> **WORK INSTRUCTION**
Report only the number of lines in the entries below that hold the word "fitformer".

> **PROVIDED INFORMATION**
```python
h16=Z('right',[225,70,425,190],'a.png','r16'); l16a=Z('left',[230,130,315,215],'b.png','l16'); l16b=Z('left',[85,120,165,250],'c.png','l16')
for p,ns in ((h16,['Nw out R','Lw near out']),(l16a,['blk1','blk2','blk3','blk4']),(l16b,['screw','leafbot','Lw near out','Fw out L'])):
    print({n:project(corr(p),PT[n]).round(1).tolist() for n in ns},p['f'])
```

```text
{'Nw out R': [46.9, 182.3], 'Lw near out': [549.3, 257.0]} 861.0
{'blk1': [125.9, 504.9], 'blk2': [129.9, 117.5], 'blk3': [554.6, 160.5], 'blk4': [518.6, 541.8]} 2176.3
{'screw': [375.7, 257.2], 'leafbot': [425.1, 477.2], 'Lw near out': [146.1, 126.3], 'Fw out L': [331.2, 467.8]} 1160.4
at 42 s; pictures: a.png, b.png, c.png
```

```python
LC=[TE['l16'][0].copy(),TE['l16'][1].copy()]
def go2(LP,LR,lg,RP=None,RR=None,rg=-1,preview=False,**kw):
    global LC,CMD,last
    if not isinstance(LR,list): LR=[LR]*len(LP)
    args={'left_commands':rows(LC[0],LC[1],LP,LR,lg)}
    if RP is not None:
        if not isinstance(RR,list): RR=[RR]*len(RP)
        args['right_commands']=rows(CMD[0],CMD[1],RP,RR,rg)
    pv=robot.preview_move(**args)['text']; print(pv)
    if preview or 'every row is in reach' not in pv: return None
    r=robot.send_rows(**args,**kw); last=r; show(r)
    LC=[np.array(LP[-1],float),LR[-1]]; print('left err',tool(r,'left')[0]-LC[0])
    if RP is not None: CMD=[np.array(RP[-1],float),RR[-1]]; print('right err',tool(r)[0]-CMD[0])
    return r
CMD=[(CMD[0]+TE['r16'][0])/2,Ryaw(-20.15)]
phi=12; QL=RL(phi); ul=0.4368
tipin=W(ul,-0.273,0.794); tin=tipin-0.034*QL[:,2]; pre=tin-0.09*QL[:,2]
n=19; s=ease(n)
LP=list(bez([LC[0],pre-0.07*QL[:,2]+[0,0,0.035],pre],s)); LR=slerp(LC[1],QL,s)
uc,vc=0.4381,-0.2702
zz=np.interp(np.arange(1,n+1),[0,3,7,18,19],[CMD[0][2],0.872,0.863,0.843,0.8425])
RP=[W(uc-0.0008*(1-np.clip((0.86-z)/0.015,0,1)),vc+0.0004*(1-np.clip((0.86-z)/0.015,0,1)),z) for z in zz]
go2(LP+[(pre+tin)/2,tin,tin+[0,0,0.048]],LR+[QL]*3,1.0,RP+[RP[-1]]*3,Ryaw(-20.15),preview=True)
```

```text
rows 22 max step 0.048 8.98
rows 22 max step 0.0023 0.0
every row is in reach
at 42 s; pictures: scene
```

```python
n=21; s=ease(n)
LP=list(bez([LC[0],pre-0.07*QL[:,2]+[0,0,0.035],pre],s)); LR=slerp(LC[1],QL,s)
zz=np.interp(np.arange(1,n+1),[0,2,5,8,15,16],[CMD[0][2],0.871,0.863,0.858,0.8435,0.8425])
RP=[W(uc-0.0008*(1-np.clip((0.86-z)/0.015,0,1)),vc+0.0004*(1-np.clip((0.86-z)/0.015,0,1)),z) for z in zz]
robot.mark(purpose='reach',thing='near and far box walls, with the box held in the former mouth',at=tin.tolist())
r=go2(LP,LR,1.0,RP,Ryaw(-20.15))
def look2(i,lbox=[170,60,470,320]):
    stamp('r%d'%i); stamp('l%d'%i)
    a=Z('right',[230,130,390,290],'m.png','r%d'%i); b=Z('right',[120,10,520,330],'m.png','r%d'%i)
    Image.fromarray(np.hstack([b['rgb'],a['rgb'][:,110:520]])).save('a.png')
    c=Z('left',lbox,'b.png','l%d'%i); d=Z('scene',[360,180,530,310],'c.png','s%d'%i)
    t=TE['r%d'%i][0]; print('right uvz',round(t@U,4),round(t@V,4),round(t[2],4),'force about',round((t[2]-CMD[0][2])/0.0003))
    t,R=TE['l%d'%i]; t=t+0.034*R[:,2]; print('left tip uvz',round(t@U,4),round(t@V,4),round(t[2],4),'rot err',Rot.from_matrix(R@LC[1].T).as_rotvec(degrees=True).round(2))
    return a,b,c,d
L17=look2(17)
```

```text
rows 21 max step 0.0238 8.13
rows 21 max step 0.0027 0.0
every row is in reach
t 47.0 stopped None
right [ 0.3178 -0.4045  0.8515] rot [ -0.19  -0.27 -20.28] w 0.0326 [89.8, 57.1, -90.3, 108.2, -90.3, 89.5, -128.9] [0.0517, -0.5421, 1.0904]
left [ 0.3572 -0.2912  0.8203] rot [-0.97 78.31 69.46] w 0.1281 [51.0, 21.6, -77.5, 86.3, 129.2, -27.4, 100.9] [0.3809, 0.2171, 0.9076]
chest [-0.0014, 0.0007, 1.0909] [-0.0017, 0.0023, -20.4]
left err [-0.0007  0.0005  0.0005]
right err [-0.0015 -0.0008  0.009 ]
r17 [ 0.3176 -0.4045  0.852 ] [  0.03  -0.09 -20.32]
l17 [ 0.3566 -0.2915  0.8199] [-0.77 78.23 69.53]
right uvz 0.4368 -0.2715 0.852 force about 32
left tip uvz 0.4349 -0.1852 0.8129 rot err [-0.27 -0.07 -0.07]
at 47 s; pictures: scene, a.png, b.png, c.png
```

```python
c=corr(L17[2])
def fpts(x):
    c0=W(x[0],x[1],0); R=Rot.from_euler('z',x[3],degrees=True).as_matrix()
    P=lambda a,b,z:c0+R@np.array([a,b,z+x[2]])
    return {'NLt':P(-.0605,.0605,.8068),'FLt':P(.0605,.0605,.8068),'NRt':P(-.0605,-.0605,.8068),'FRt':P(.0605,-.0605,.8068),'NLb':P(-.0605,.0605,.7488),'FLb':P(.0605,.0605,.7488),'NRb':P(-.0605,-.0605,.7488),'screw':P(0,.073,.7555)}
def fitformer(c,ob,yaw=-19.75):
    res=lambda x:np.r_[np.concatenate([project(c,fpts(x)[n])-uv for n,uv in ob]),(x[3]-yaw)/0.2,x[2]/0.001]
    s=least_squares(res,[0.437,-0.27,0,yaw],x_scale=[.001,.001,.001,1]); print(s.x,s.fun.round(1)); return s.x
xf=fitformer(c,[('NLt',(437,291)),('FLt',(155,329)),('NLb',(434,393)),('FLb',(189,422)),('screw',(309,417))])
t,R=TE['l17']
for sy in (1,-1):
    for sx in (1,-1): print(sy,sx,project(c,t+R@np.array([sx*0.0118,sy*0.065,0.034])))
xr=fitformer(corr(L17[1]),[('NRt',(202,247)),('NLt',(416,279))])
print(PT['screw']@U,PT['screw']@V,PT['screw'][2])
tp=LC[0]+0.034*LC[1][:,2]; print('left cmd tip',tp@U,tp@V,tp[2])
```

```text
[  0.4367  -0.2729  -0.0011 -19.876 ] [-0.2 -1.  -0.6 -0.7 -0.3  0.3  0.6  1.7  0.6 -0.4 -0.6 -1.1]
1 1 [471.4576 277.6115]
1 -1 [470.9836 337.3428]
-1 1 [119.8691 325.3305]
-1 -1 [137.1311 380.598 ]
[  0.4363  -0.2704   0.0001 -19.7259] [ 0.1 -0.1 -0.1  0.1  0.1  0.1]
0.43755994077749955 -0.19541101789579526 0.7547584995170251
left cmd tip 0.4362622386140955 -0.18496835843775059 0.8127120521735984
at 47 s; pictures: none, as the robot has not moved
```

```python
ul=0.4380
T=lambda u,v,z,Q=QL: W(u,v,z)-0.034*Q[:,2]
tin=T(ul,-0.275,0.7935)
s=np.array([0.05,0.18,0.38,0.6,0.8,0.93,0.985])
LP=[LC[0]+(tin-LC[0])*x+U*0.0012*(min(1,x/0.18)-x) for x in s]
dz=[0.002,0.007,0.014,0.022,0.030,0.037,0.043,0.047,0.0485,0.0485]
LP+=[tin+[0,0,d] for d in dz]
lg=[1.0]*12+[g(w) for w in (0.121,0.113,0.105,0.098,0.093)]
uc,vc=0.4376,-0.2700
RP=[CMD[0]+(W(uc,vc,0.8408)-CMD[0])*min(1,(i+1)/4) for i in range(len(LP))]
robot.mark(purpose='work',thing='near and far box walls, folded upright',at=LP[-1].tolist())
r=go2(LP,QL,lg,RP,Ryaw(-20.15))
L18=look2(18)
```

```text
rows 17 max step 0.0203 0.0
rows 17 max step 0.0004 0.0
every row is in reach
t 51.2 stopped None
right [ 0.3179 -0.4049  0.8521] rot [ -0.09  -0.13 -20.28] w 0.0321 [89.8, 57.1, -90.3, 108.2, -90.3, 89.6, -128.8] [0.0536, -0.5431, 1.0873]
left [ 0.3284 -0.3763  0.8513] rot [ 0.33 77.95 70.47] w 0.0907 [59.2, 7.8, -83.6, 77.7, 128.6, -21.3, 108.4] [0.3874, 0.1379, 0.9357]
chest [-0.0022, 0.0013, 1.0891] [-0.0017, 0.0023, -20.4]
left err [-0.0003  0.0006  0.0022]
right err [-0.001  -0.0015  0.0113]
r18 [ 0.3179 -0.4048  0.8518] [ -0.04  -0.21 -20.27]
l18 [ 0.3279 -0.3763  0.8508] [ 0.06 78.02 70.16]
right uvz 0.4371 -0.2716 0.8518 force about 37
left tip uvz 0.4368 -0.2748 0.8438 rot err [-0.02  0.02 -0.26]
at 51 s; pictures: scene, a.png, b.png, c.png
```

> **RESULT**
3